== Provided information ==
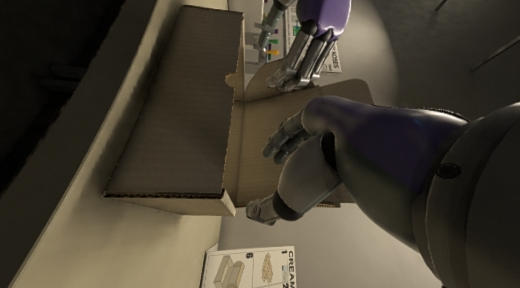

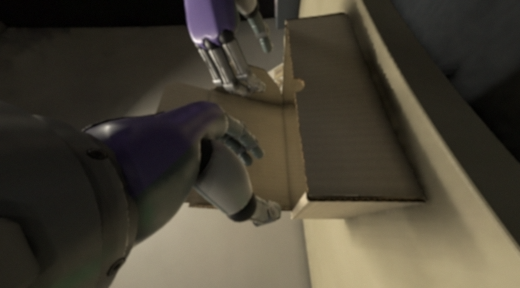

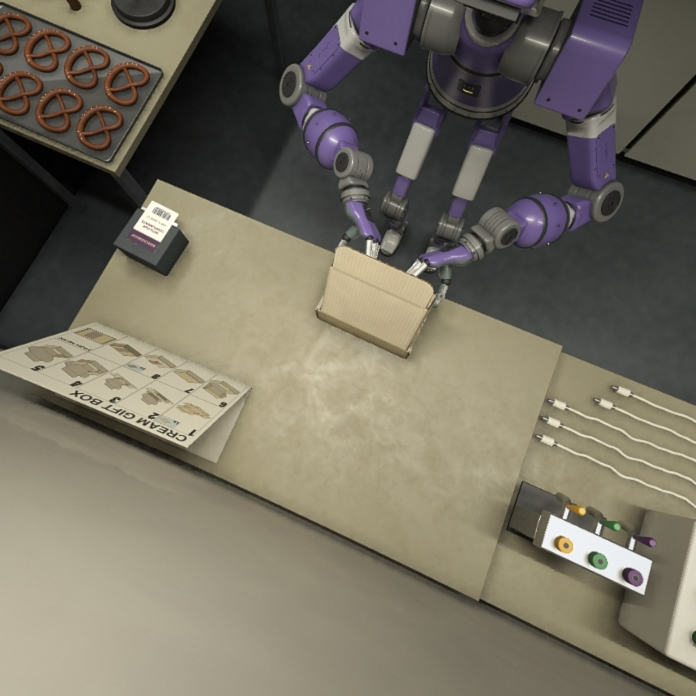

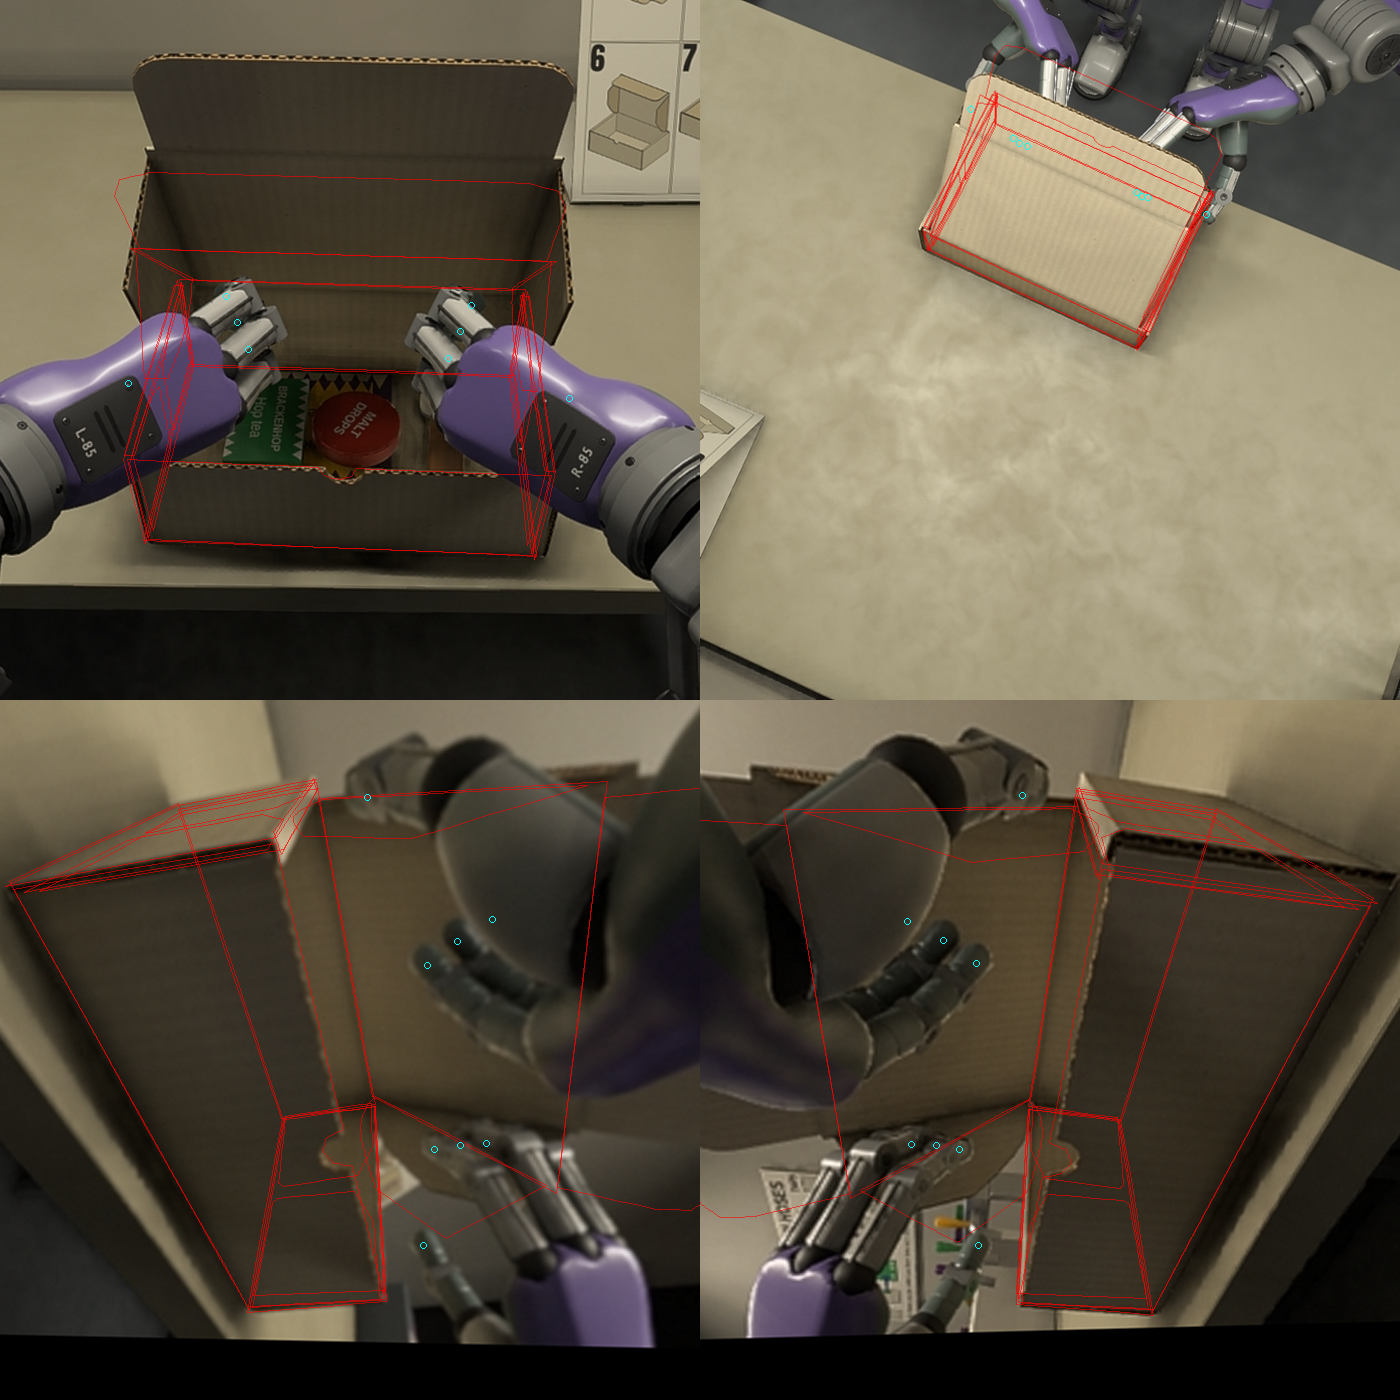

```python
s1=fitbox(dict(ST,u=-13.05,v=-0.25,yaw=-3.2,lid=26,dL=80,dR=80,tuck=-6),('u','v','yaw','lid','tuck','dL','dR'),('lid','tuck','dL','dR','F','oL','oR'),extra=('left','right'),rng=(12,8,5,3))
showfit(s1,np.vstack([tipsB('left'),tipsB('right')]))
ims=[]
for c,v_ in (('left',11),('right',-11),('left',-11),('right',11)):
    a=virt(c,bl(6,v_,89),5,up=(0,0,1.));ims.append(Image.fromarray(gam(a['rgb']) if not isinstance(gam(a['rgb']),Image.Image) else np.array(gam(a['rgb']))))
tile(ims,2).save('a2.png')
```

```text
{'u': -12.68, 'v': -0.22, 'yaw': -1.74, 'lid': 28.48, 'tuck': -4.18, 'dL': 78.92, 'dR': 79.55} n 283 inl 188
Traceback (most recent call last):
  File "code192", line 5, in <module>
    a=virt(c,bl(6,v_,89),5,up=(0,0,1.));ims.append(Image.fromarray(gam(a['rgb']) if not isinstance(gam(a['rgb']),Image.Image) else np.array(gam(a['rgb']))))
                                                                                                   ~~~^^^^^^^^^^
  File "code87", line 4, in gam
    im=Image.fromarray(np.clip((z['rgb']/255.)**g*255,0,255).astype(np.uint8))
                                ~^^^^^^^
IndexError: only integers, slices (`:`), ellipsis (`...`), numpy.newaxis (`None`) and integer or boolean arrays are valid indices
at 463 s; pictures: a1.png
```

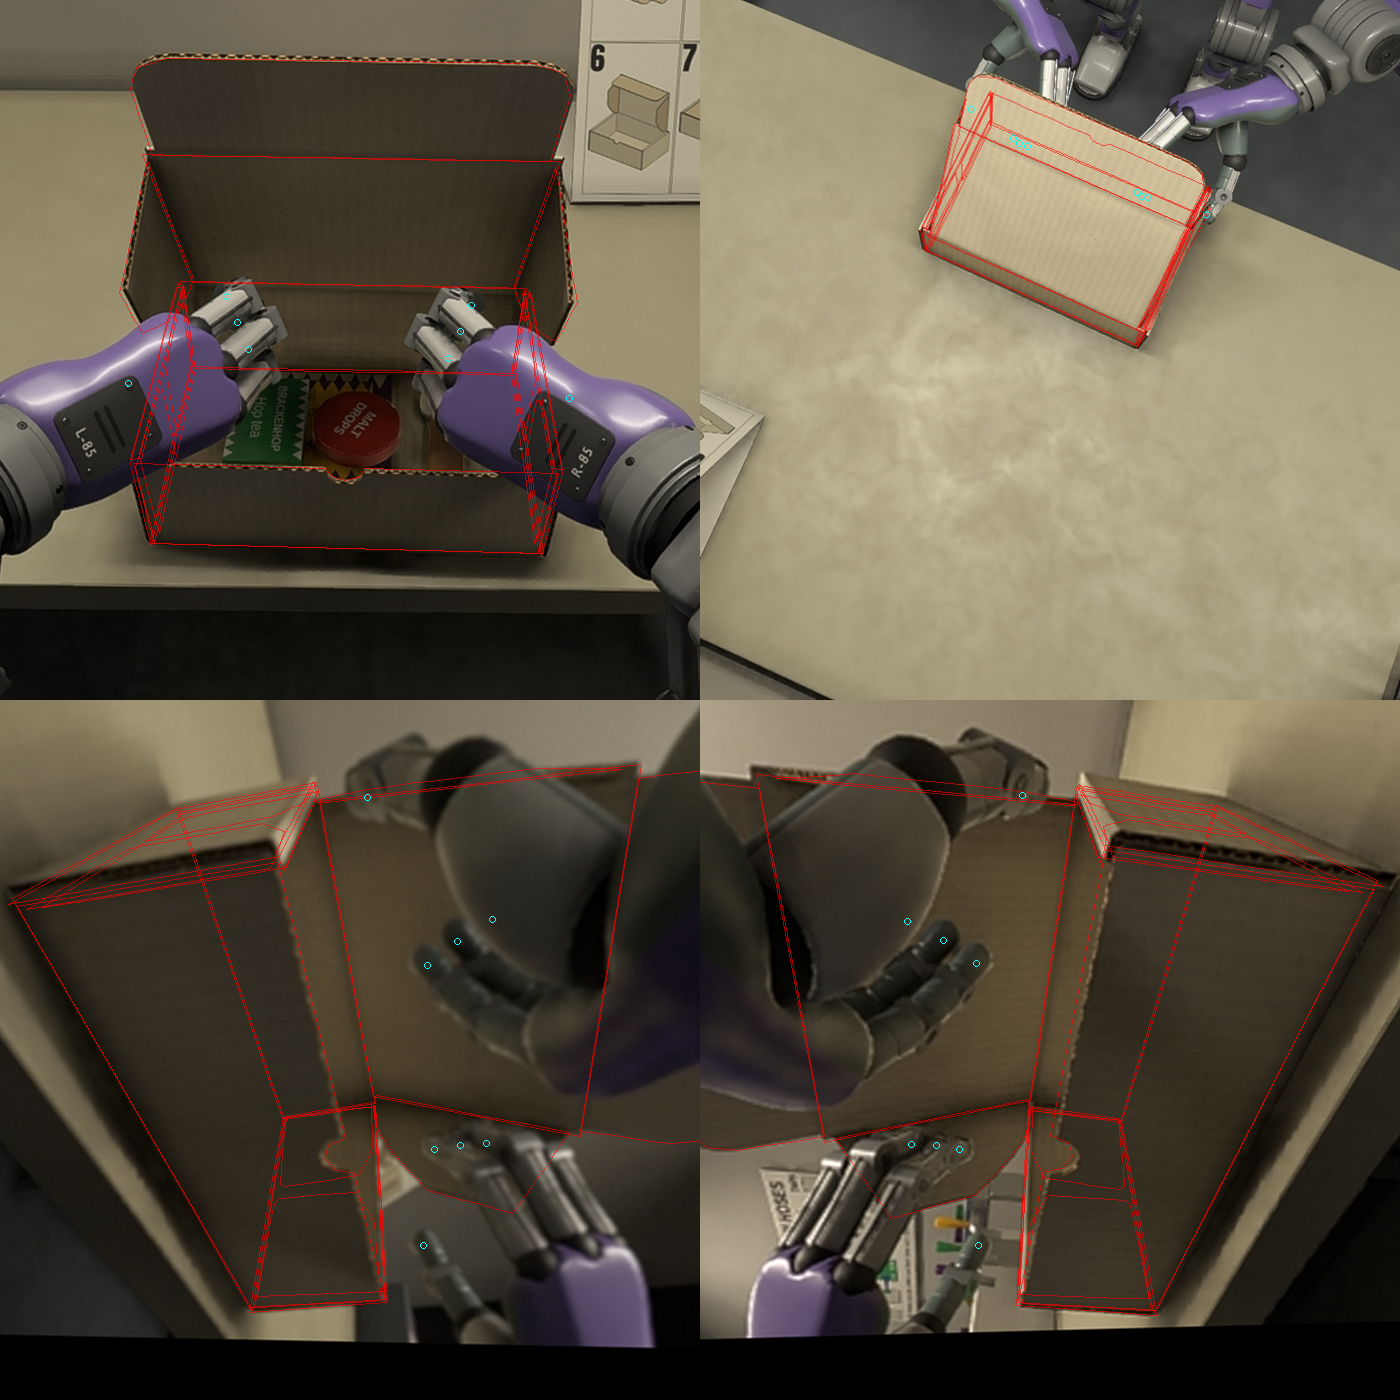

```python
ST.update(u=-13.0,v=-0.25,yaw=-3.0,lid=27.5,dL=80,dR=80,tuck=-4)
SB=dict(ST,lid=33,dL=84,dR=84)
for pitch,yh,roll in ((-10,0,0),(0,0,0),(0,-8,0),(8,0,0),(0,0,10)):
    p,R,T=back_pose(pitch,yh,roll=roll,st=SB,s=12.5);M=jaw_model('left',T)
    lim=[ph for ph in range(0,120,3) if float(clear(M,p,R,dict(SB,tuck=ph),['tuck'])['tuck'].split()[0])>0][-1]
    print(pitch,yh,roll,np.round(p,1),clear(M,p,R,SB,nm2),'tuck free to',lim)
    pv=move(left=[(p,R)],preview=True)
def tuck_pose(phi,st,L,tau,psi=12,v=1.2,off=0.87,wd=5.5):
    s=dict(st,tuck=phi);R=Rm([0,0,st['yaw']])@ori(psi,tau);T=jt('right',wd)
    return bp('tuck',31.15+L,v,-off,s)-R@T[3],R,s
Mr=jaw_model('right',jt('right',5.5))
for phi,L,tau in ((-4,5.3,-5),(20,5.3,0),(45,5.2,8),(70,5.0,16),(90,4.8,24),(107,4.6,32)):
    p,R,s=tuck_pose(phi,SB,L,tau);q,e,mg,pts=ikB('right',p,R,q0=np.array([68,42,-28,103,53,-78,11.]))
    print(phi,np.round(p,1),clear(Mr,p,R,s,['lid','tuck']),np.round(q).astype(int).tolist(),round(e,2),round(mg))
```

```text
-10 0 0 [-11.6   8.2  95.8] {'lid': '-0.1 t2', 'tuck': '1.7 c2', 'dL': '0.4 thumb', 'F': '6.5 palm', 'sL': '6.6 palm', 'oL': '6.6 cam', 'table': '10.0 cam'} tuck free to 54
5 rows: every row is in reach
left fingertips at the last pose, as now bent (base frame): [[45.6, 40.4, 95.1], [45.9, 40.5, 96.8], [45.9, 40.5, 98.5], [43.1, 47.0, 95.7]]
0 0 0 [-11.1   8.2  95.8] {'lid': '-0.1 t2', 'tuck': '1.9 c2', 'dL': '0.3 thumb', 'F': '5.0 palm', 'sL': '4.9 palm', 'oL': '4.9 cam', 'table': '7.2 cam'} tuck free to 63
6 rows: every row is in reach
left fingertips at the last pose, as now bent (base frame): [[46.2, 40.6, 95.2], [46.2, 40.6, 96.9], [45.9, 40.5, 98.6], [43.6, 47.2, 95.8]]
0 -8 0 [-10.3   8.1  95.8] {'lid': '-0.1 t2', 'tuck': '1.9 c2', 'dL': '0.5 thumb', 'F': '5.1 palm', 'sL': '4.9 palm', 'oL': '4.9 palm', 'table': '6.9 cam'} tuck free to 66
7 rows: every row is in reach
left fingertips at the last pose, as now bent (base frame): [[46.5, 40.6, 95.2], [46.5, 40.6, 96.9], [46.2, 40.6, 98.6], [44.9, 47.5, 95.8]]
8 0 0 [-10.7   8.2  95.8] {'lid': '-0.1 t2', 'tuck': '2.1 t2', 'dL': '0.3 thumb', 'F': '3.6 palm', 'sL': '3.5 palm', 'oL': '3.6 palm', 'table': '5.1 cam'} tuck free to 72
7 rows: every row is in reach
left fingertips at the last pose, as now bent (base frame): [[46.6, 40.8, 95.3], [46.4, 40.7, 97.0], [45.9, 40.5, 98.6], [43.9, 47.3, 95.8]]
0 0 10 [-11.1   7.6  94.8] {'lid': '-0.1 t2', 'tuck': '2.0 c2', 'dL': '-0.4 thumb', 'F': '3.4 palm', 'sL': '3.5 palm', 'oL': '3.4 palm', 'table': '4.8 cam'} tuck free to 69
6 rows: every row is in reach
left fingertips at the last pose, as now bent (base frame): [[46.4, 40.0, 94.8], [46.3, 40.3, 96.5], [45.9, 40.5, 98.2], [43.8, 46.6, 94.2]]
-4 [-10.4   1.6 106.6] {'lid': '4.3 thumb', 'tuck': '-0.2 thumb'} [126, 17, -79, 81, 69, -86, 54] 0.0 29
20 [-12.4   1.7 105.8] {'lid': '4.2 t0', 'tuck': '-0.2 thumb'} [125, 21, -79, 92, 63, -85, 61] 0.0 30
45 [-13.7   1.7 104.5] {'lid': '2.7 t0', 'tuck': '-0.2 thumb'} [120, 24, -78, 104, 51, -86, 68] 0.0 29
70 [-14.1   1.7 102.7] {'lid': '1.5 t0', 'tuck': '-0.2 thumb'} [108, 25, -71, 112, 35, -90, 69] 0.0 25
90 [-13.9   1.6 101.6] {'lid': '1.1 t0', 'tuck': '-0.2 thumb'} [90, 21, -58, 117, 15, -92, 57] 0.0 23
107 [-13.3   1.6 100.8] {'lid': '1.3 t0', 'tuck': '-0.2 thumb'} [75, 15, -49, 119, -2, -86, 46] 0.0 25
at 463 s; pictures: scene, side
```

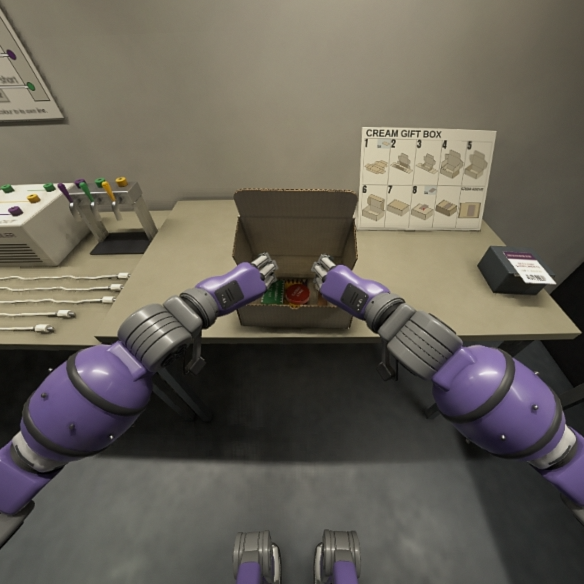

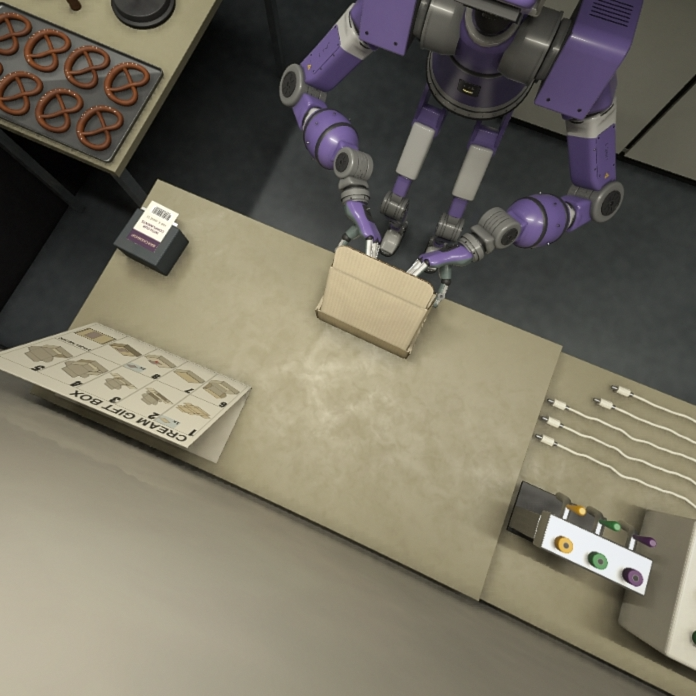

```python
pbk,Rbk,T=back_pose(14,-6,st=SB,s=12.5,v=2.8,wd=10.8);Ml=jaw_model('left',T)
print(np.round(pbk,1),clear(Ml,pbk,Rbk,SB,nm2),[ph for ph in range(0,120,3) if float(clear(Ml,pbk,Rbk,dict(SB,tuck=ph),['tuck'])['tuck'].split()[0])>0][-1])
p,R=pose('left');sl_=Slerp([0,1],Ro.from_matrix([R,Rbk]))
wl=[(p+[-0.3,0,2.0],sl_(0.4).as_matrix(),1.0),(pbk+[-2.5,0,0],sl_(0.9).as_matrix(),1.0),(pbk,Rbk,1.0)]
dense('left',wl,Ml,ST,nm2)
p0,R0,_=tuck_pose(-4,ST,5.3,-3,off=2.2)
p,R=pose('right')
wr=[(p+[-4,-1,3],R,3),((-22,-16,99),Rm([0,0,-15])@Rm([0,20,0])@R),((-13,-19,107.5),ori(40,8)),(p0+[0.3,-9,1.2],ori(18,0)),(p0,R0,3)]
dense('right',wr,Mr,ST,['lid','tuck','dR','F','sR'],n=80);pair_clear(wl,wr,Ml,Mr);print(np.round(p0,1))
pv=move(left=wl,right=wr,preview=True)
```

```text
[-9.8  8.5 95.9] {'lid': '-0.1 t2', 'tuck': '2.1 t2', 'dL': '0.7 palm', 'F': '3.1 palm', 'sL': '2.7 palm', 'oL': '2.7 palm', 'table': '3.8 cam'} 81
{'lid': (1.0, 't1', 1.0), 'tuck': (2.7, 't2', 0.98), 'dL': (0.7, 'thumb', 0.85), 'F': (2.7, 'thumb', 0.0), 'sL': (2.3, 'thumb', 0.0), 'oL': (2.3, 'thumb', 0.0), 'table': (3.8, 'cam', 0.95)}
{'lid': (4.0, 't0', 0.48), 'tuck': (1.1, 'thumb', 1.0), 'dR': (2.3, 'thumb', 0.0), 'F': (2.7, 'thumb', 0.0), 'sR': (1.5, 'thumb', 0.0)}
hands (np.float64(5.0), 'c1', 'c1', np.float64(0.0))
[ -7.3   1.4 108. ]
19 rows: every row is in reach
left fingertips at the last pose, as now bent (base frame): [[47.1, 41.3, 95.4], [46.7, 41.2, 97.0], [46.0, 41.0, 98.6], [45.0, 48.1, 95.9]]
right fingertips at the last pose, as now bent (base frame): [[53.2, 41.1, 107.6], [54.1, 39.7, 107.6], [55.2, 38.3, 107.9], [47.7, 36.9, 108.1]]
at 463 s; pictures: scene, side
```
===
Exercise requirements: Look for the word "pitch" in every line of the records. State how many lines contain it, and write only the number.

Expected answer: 3